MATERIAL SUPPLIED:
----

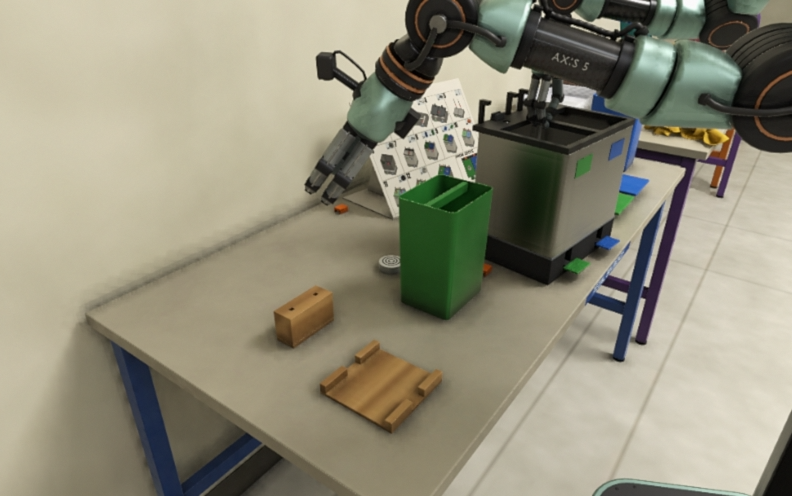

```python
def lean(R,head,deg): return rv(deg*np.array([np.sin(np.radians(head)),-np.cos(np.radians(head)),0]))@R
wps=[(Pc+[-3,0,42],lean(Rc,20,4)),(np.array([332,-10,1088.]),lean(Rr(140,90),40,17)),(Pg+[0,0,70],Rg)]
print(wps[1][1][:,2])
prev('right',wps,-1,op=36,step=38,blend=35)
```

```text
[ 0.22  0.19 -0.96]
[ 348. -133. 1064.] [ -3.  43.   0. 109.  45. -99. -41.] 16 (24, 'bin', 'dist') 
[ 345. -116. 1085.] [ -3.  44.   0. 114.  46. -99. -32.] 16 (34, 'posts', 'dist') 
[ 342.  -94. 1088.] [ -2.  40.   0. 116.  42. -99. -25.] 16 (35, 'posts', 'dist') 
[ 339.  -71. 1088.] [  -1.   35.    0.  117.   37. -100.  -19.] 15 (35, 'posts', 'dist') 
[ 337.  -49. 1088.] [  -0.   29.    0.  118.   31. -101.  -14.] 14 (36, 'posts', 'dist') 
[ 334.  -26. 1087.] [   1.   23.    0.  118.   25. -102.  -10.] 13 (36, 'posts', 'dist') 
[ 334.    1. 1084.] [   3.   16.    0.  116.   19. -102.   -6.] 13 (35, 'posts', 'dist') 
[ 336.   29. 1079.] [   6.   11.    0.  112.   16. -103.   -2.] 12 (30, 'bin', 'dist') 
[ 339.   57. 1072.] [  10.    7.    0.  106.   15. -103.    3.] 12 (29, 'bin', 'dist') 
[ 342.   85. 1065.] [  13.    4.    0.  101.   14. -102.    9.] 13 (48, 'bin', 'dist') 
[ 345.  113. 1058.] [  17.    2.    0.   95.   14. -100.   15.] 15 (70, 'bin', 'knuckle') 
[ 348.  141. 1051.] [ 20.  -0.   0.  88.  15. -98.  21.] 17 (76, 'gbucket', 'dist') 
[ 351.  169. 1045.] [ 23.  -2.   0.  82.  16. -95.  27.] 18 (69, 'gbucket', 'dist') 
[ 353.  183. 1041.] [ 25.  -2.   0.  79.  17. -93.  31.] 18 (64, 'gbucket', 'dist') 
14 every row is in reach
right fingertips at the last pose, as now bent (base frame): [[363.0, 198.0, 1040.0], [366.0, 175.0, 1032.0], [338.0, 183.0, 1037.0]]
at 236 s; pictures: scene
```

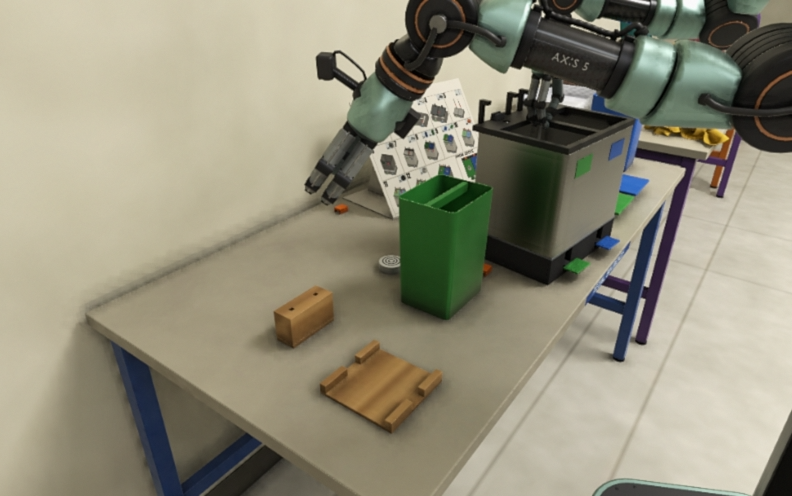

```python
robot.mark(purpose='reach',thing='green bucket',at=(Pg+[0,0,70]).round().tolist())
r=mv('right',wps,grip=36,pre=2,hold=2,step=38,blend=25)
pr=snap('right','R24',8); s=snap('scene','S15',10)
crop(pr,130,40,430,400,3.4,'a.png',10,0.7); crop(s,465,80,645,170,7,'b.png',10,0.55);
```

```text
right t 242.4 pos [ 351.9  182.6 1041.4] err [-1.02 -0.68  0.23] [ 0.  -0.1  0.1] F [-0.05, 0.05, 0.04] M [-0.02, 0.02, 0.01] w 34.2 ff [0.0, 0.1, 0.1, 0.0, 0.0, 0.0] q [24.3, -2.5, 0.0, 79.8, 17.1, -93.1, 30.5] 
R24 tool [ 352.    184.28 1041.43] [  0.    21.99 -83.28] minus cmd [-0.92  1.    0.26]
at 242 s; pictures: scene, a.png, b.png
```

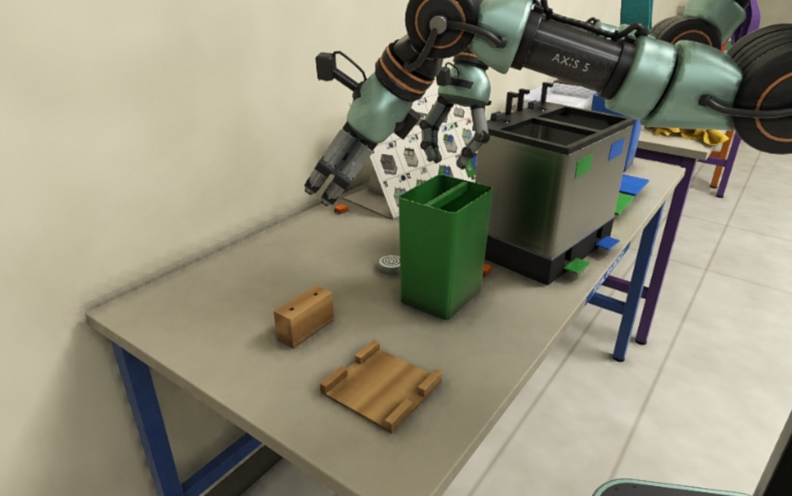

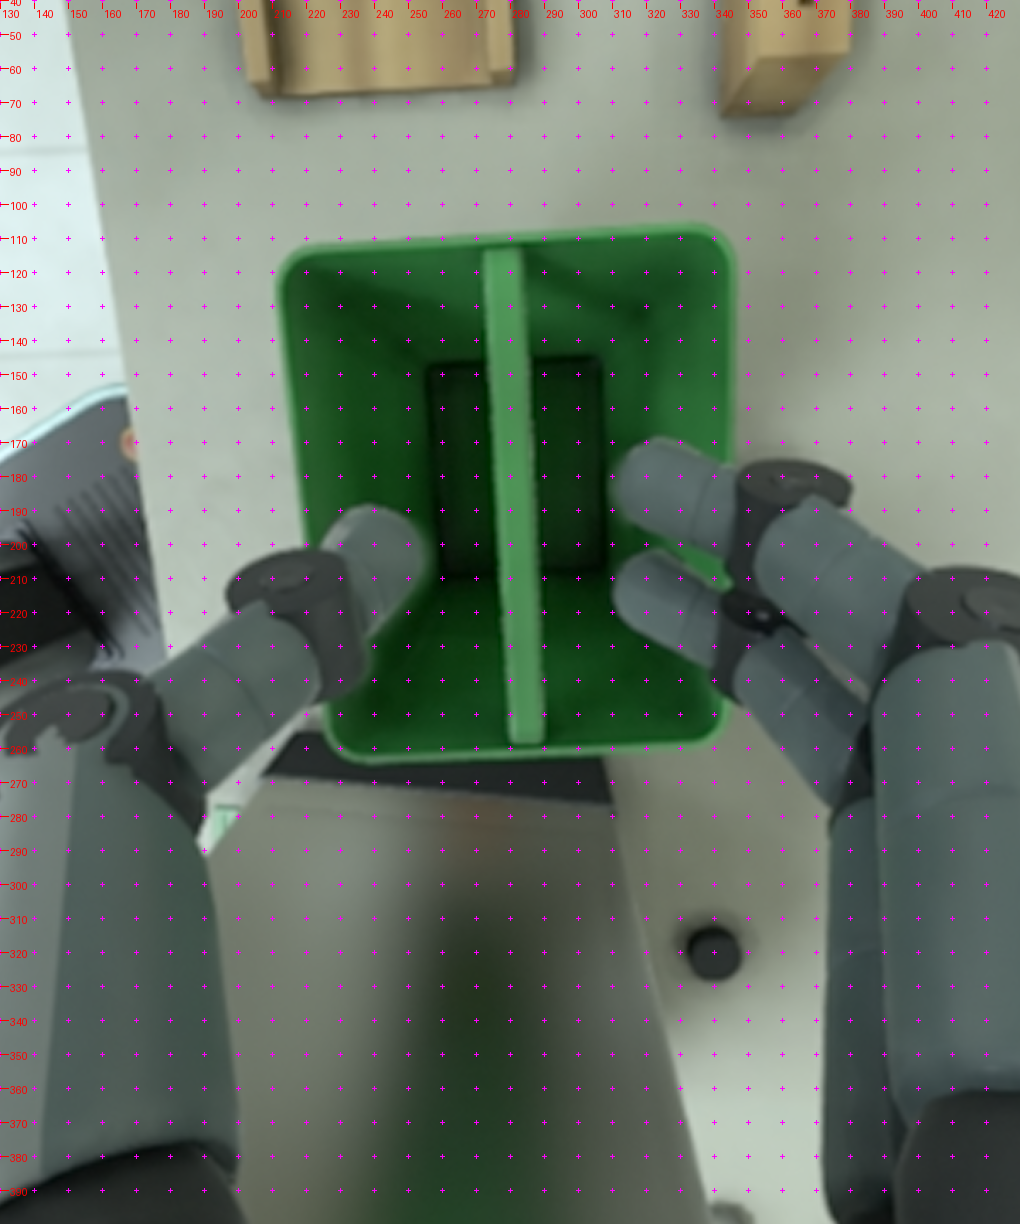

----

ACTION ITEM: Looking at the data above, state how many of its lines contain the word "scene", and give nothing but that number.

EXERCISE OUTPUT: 3